Are we better off as an industry than we were four years ago?
I think we are because brands and retailers are being forced to become more innovative. Due to the Internet, the lifespan of a product is getting shorter and shorter. Trends get over-exposed quicker. And everyone has tremendous access to products now. Those who understand exactly who their customer is and what they want, have a tremendous opportunity to build a business with staying power. In contrast, it’s a very hard market to be an item chaser because you have a very short window span.
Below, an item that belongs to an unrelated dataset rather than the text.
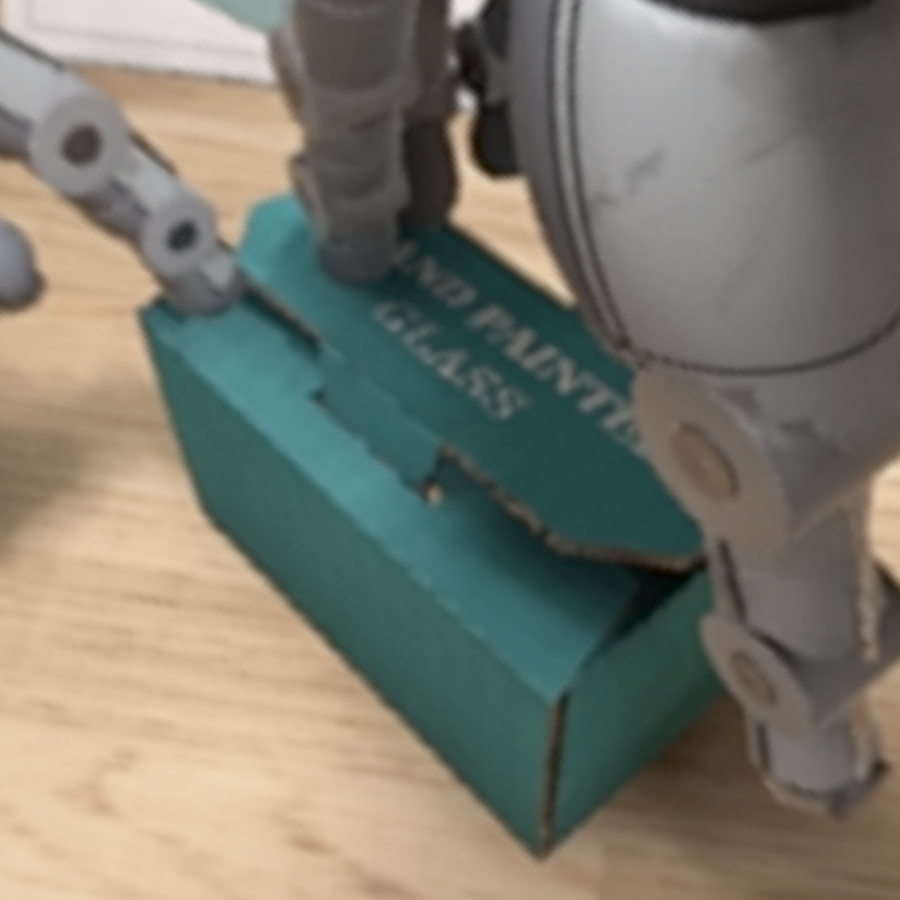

If you are trying to meet a purely emotional fashion curve, which is what most stores try to do in order to gain maximum turn, you can do it but the window is narrower. And if you miss the beginning of that curve, don’t even try to chase it.

That’s not the Harry’s way?
My whole concept is I want to build equity in my customer. Meaning that we carry brands that they know and like and that serve their needs. They are brands that they can rely on and don’t have tremendous exposure everywhere. Of course, we also carry a few commercial brands that are commodities, because our customers buy those as well. Overall, I believe we offer a uniqueness that creates a reason to visit our store. It becomes part of the experience.

What was the best retailing lesson you learned from your father?
Always listen to your customer. It’s really that simple. The second rule is the customer is always right. Third: Just follow rules one and two. You can have your own insights into what think might happen, but at the end of the day the consumer is the ultimate critic and their choice whether to shop and buy from your store tells whether you did your job right.

Do you envision another location some day?
I’d have to ask my wife (laughs). For now, this is a big project and we are dedicated to making it as perfect as we can.